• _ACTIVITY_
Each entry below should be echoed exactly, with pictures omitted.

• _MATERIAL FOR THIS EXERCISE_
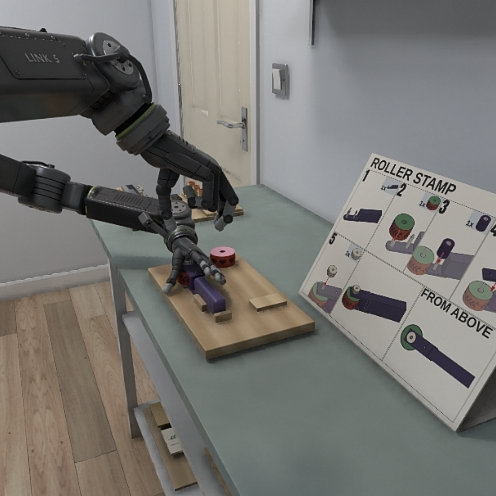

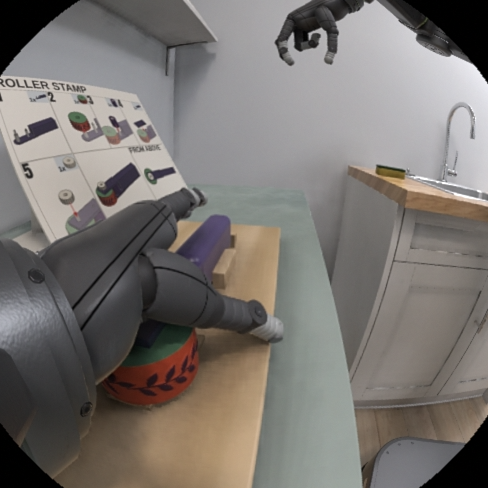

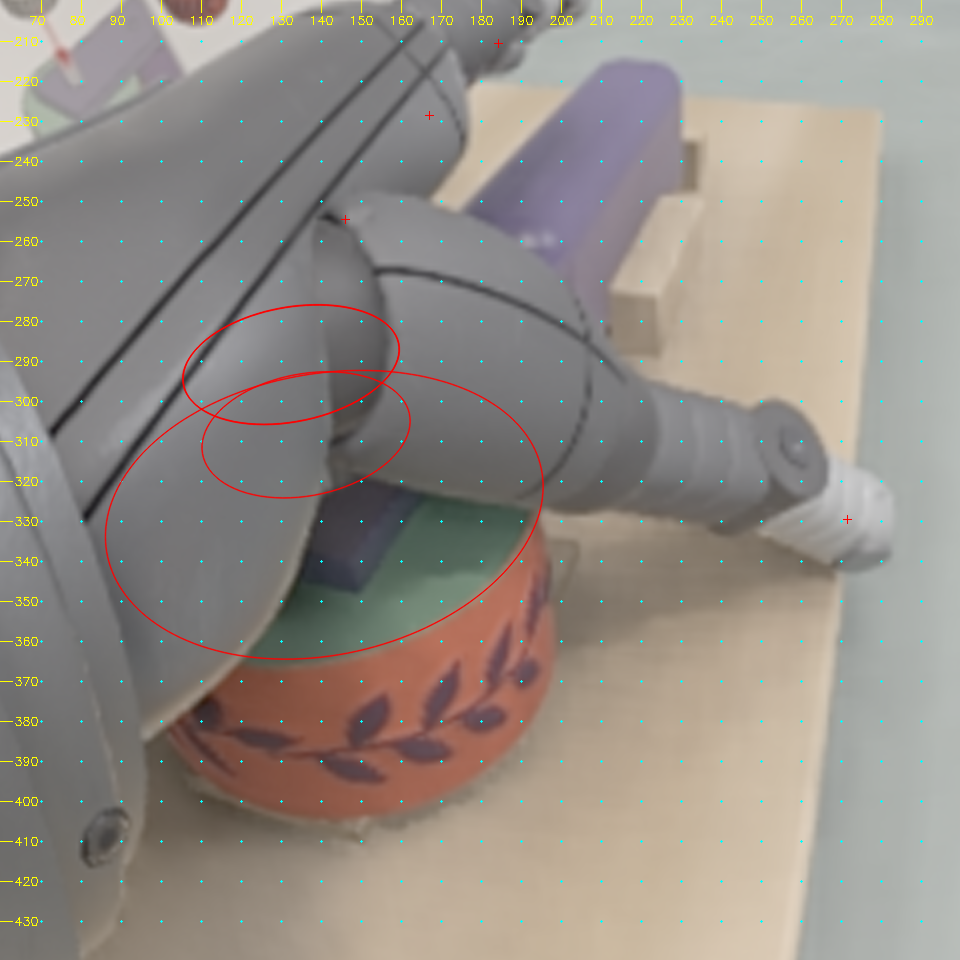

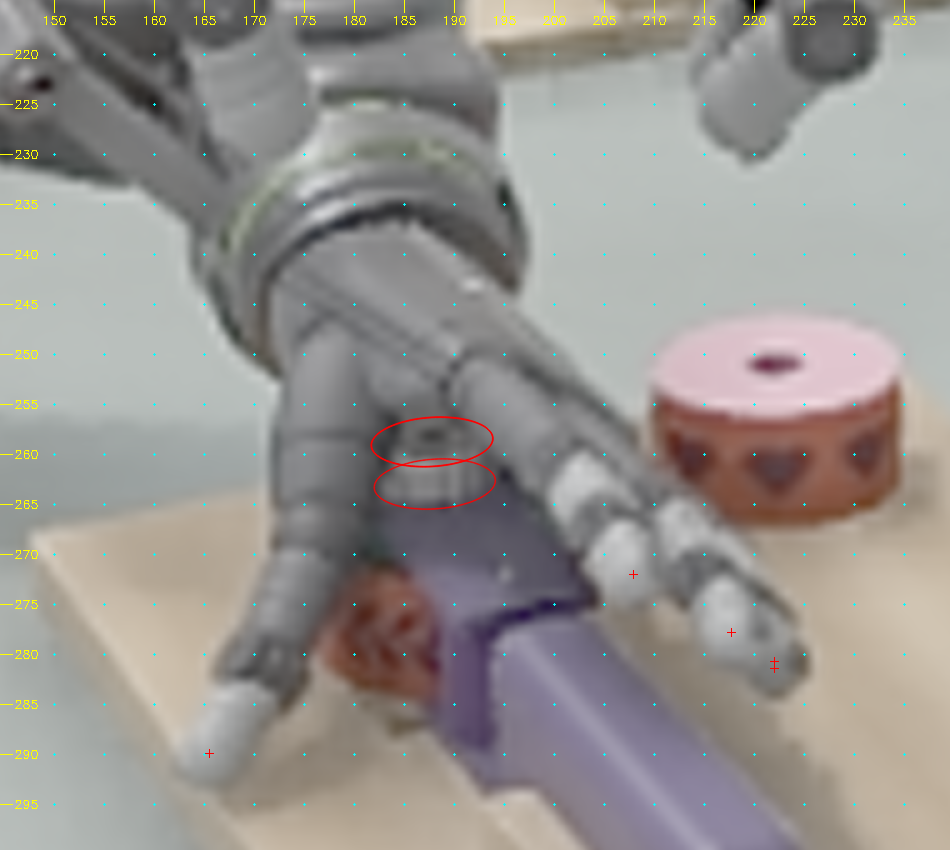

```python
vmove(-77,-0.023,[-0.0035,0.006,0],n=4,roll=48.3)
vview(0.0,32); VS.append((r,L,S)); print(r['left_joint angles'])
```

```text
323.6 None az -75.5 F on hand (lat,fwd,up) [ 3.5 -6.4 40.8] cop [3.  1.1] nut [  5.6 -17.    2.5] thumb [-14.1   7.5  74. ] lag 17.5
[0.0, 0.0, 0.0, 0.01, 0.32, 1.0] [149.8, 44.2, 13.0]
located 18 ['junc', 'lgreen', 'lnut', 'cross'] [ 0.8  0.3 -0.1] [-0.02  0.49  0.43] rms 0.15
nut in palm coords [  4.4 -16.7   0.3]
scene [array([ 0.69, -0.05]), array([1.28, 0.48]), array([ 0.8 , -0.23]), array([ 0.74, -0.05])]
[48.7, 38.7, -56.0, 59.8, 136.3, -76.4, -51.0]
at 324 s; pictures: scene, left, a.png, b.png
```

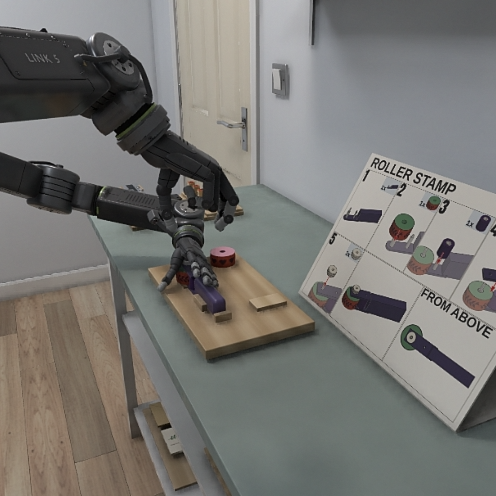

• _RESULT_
```python
vmove(-77,-0.023,[-0.0035,0.006,0],n=4,roll=48.3)
vview(0.0,32); VS.append((r,L,S)); print(r['left_joint angles'])
```

```text
323.6 None az -75.5 F on hand (lat,fwd,up) [ 3.5 -6.4 40.8] cop [3.  1.1] nut [  5.6 -17.    2.5] thumb [-14.1   7.5  74. ] lag 17.5
[0.0, 0.0, 0.0, 0.01, 0.32, 1.0] [149.8, 44.2, 13.0]
located 18 ['junc', 'lgreen', 'lnut', 'cross'] [ 0.8  0.3 -0.1] [-0.02  0.49  0.43] rms 0.15
nut in palm coords [  4.4 -16.7   0.3]
scene [array([ 0.69, -0.05]), array([1.28, 0.48]), array([ 0.8 , -0.23]), array([ 0.74, -0.05])]
[48.7, 38.7, -56.0, 59.8, 136.3, -76.4, -51.0]
at 324 s; pictures: scene, left, a.png, b.png
```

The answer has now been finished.